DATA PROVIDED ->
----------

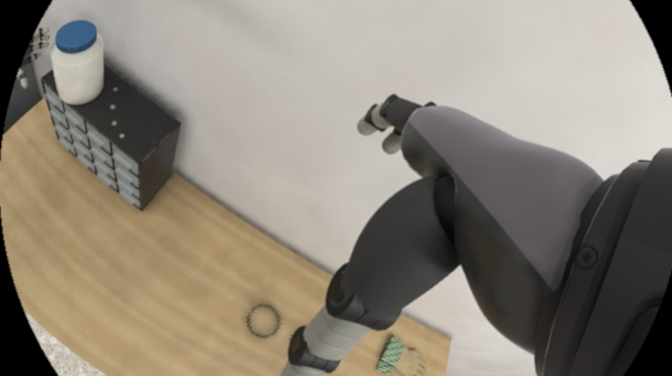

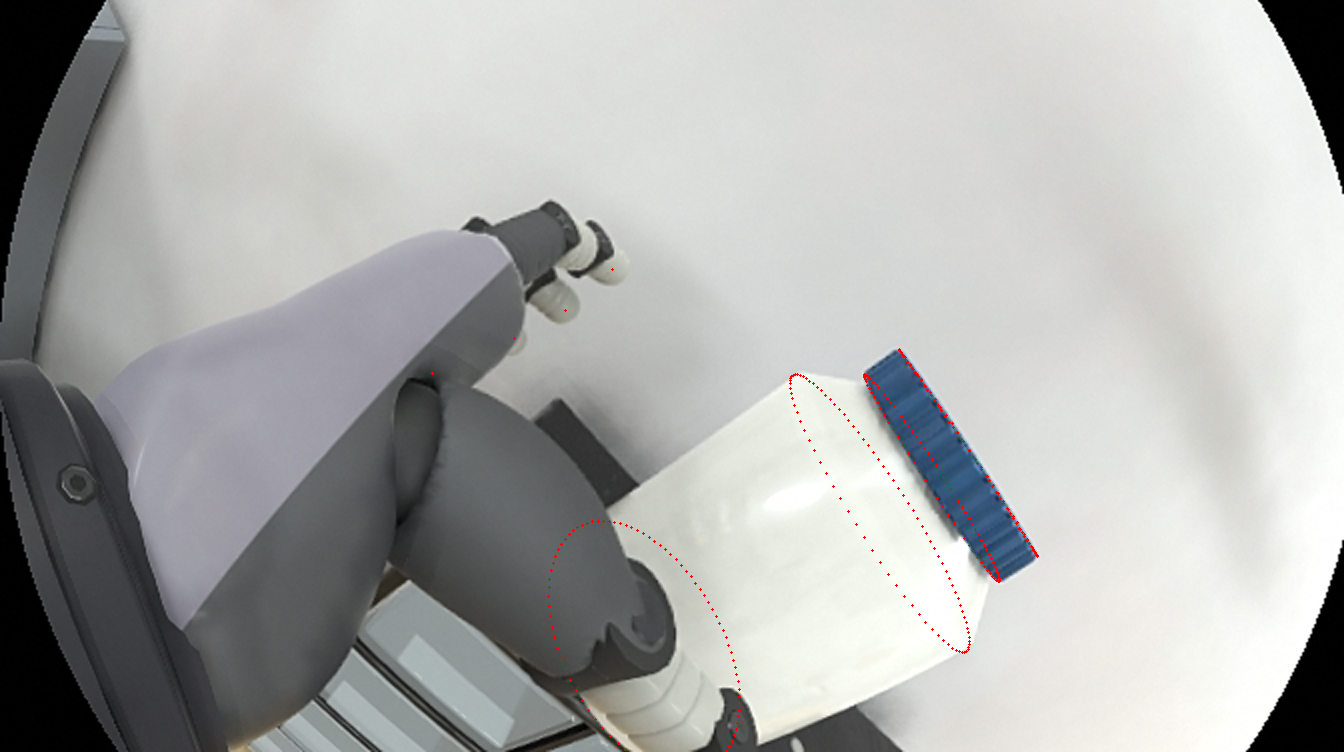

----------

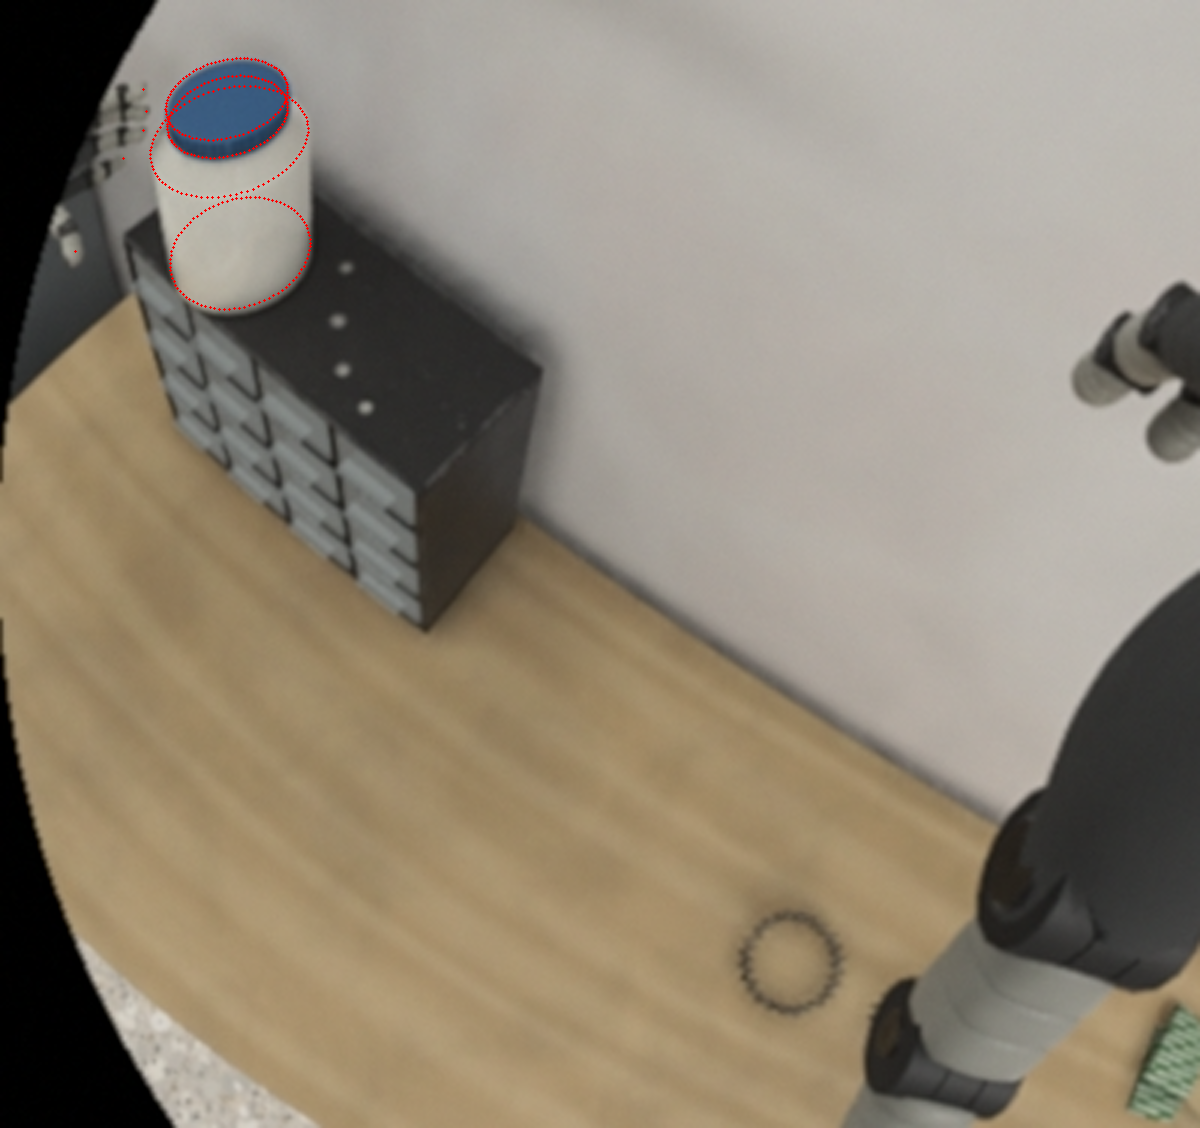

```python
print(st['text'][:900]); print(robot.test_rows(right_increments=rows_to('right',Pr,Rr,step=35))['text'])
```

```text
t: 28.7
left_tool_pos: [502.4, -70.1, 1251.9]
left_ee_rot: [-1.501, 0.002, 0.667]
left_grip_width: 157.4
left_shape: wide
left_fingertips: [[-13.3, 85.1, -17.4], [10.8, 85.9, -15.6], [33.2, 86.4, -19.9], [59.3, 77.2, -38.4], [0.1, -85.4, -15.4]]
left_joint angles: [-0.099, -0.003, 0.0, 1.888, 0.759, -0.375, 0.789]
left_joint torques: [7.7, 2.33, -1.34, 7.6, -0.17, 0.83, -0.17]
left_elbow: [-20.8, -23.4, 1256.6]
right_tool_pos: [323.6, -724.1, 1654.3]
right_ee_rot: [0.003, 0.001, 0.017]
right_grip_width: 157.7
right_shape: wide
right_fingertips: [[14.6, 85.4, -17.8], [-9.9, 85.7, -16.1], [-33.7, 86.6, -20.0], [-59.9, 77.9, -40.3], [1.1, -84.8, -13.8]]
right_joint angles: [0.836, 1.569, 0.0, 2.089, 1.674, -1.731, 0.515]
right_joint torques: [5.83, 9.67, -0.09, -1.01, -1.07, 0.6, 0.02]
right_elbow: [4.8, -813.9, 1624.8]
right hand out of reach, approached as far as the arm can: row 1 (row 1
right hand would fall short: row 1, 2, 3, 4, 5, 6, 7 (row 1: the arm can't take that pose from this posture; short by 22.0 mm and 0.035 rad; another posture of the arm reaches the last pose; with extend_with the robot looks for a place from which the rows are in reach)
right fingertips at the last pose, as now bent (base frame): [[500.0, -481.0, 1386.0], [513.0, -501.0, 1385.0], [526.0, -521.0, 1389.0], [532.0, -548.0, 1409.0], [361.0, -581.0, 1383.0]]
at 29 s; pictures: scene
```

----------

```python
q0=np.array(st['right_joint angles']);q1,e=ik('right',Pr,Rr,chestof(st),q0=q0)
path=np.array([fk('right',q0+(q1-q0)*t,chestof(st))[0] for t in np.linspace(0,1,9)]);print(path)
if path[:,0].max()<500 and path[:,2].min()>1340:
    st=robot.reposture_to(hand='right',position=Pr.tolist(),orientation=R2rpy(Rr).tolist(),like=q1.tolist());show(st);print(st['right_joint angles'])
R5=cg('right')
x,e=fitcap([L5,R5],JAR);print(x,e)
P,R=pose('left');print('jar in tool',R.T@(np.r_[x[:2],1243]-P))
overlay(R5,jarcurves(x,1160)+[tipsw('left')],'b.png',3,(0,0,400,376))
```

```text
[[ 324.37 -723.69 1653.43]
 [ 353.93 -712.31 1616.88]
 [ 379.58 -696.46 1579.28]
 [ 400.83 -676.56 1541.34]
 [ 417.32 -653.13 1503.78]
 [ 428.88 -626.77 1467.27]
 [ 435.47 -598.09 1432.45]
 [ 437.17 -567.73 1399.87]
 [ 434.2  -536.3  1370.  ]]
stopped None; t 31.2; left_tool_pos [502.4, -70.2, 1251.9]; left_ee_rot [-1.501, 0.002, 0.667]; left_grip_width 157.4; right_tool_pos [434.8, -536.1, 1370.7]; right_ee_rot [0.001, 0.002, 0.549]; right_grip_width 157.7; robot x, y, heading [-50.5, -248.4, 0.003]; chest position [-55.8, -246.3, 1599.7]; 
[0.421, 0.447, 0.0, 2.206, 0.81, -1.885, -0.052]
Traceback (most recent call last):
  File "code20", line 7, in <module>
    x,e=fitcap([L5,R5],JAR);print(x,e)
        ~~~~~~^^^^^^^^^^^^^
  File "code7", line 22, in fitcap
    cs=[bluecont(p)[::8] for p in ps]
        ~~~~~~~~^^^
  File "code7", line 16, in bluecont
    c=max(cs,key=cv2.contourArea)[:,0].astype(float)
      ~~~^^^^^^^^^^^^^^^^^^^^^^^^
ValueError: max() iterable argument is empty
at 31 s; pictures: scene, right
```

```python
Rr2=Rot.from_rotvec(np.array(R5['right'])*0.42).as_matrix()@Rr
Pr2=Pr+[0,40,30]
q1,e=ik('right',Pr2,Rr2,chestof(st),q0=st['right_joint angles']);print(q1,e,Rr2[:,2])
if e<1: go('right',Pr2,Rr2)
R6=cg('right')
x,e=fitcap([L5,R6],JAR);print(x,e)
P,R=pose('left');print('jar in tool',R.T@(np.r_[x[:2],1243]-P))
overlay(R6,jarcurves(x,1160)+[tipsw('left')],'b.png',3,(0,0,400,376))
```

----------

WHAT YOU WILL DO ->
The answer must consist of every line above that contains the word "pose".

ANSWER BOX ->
right hand would fall short: row 1, 2, 3, 4, 5, 6, 7 (row 1: the arm can't take that pose from this posture; short by 22.0 mm and 0.035 rad; another posture of the arm reaches the last pose; with extend_with the robot looks for a place from which the rows are in reach)
right fingertips at the last pose, as now bent (base frame): [[500.0, -481.0, 1386.0], [513.0, -501.0, 1385.0], [526.0, -521.0, 1389.0], [532.0, -548.0, 1409.0], [361.0, -581.0, 1383.0]]
P,R=pose('left');print('jar in tool',R.T@(np.r_[x[:2],1243]-P))
P,R=pose('left');print('jar in tool',R.T@(np.r_[x[:2],1243]-P))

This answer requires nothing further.